在紐約港口上迎接梁耀和大清國使團的人主要分為兩類。
一類是菲爾莫爾總統的內閣閣員,也就是某些部門的部長。
另一類則是紐約權貴。
1784年美利堅首次出航中國的中國皇後號商船就是從紐約啟航。
建國之初的美利堅處境非常艱難,聯邦政府和各州都欠下了巨額的戰爭欠款。
比起戰爭欠款,更令美利堅人感到難受的是他們在國際社會上沒有朋友,自然也就沒有貿易夥伴,因此新生的美利堅迫切渴望能夠有一個貿易夥伴,通過貿易來緩解自己的財政危機。

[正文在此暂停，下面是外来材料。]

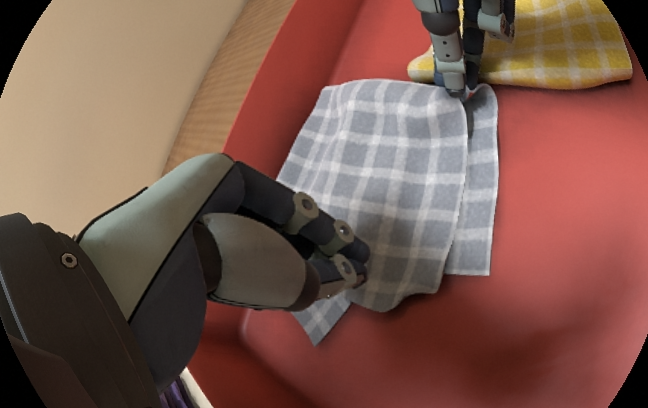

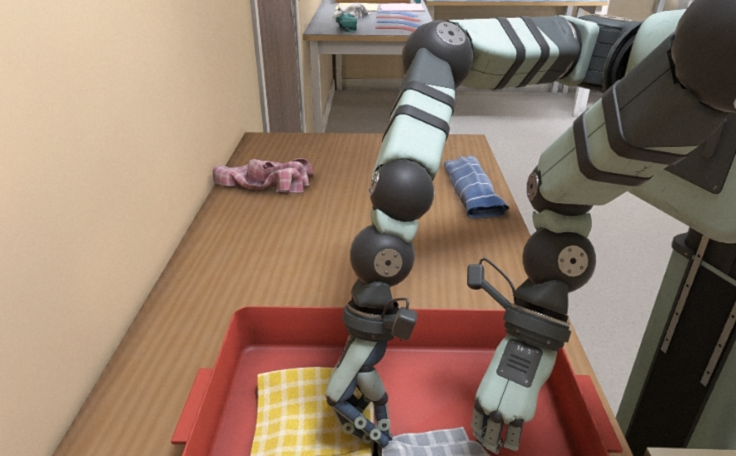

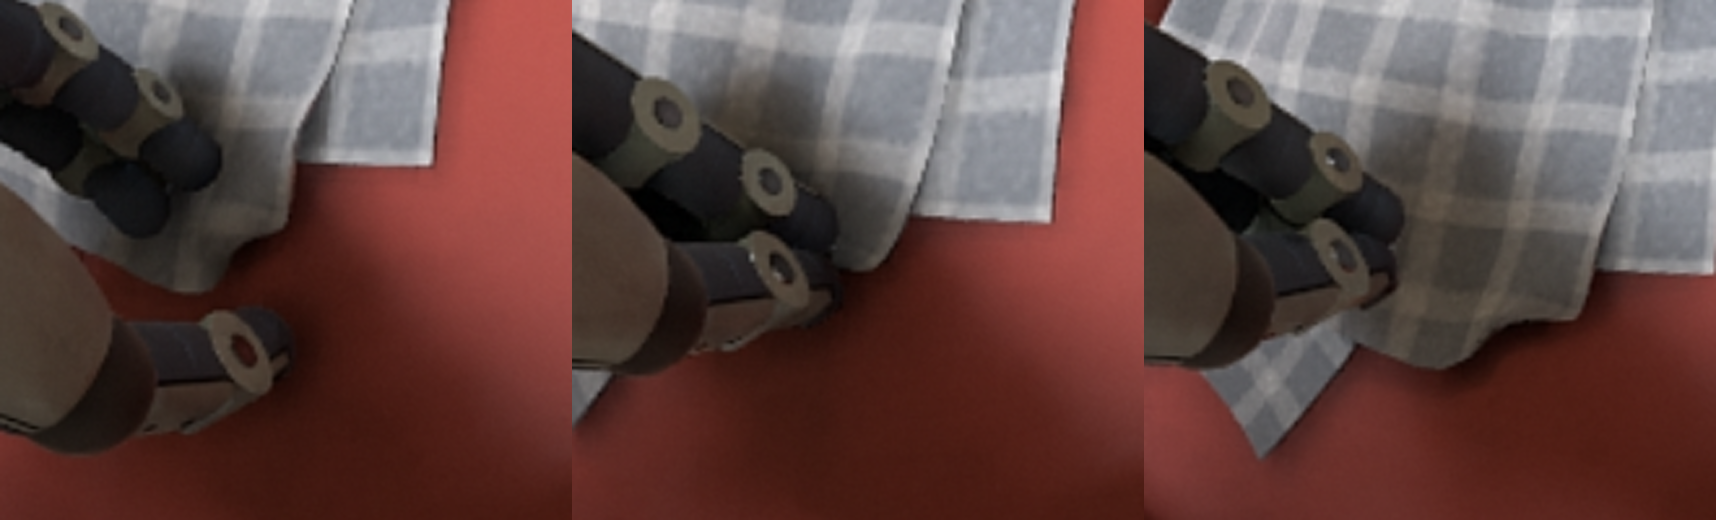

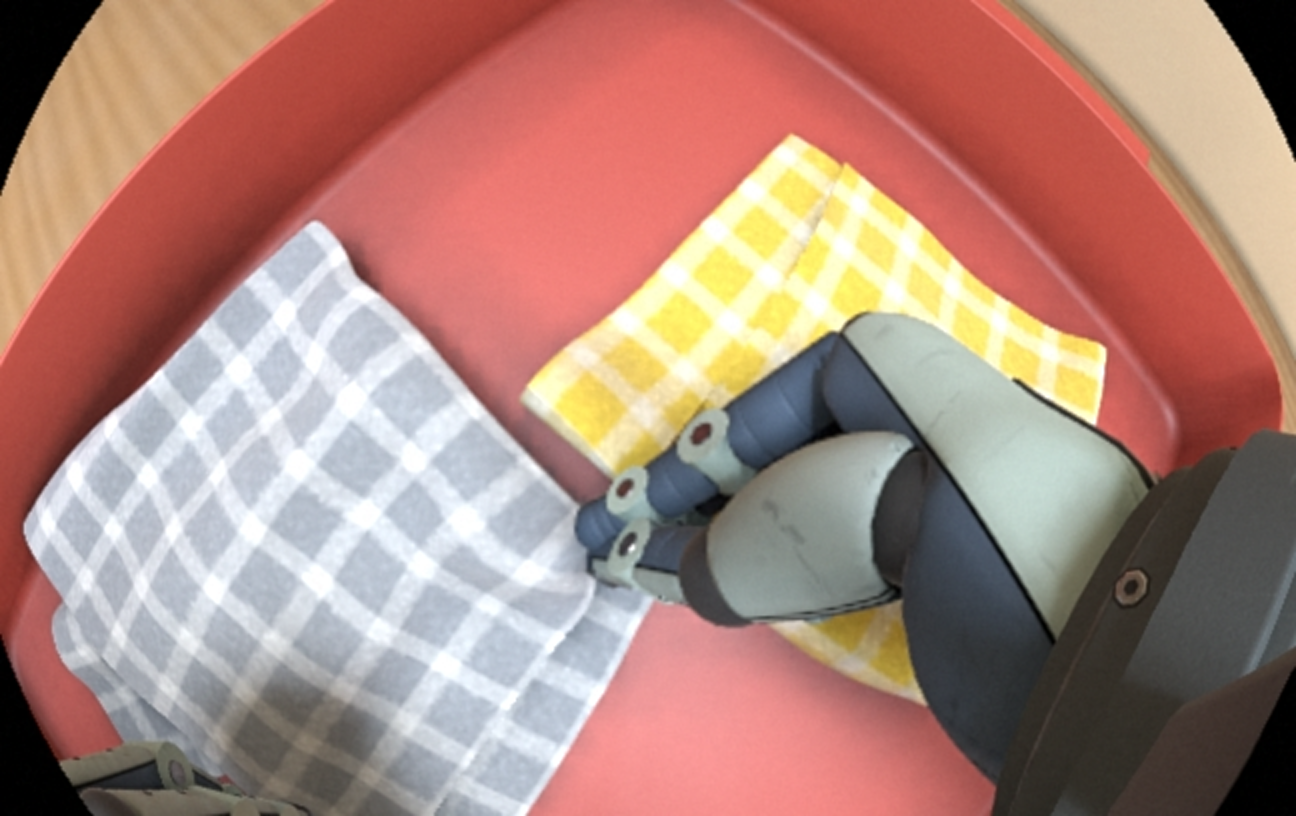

畢竟殖民地時期,英國一直將北美殖民地當作大英帝國原料生產供應地來建設。
脫離英國的經濟體係,美利堅的經濟不可避免地陷入了危機之中。
英國、西班牙對新生的美利堅都充滿了敵視,而美利堅周圍的鄰居恰恰又是這兩個國家的殖民地。
北邊是英屬加拿大,南邊是西屬弗羅裡達,西邊是法屬路易斯安那。
很不湊巧的是,在美利堅建國之後,西班牙和法蘭西兩位戰時的盟友都翻臉比翻書還快,對美利堅實行了貿易封鎖。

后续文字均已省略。